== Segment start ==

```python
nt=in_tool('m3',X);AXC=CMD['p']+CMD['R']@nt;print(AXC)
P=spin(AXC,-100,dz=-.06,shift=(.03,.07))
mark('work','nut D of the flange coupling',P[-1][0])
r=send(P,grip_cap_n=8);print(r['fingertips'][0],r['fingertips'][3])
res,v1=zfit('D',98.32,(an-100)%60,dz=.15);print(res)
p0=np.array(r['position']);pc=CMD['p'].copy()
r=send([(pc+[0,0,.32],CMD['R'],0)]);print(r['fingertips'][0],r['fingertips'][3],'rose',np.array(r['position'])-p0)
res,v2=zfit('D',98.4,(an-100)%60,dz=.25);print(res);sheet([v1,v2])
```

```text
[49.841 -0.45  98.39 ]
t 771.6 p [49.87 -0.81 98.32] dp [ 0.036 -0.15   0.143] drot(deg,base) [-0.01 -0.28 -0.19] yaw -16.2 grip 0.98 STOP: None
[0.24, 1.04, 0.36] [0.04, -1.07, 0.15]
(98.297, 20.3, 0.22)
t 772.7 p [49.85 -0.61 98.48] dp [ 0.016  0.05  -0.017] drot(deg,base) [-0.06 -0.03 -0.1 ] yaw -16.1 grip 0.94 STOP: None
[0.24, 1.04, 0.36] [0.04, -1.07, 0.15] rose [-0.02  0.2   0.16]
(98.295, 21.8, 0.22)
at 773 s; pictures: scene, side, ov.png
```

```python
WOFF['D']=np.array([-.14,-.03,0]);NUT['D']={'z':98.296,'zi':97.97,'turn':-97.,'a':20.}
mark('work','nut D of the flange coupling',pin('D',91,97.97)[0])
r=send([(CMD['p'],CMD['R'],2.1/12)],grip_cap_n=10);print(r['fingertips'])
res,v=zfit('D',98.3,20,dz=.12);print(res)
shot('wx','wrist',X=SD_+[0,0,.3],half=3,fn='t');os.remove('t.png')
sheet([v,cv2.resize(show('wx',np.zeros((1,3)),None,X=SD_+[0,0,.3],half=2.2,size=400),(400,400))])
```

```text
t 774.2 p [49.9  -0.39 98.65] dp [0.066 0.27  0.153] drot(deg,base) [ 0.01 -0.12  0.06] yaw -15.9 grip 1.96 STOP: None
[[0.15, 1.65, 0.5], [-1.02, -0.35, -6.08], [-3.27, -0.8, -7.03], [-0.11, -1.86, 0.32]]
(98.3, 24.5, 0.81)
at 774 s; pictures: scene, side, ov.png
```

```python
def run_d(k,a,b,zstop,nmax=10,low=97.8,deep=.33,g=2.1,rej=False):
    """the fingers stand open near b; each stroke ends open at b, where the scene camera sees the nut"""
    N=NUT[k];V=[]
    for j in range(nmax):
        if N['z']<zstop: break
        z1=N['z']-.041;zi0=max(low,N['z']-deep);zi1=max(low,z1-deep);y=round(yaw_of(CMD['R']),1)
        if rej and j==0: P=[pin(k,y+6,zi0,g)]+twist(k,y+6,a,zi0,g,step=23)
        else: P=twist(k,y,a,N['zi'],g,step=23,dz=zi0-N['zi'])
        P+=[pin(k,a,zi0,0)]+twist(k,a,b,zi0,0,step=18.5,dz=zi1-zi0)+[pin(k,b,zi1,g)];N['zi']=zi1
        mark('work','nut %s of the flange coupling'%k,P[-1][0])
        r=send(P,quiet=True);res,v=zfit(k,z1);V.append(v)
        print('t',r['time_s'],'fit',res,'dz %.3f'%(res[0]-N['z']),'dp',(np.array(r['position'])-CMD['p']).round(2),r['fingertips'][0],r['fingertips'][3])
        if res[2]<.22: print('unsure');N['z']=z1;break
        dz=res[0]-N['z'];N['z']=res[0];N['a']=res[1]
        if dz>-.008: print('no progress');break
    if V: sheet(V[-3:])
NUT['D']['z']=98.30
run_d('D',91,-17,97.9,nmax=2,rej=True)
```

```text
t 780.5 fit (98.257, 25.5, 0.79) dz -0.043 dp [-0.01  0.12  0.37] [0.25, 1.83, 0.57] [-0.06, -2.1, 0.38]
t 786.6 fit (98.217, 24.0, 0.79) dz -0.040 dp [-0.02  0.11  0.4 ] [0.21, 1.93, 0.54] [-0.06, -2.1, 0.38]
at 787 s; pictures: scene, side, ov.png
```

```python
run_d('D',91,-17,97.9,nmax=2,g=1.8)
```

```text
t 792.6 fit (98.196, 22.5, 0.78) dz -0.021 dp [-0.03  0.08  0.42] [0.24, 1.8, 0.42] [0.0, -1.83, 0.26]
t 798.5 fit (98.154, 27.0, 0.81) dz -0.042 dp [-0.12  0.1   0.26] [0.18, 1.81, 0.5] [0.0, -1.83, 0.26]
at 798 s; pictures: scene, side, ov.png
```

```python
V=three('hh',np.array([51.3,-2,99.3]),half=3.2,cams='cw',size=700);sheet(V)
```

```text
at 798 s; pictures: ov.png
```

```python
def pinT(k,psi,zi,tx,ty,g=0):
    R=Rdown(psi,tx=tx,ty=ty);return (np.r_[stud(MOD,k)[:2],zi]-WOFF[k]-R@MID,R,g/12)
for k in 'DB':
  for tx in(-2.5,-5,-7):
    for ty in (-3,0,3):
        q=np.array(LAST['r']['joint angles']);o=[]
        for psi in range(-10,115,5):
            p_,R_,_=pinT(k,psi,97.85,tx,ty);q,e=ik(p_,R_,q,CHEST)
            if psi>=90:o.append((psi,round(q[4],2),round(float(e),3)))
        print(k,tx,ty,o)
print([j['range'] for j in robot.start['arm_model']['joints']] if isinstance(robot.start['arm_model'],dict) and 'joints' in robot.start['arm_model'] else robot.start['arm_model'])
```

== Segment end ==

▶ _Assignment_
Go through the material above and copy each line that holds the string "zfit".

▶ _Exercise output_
res,v1=zfit('D',98.32,(an-100)%60,dz=.15);print(res)
res,v2=zfit('D',98.4,(an-100)%60,dz=.25);print(res);sheet([v1,v2])
res,v=zfit('D',98.3,20,dz=.12);print(res)
        r=send(P,quiet=True);res,v=zfit(k,z1);V.append(v)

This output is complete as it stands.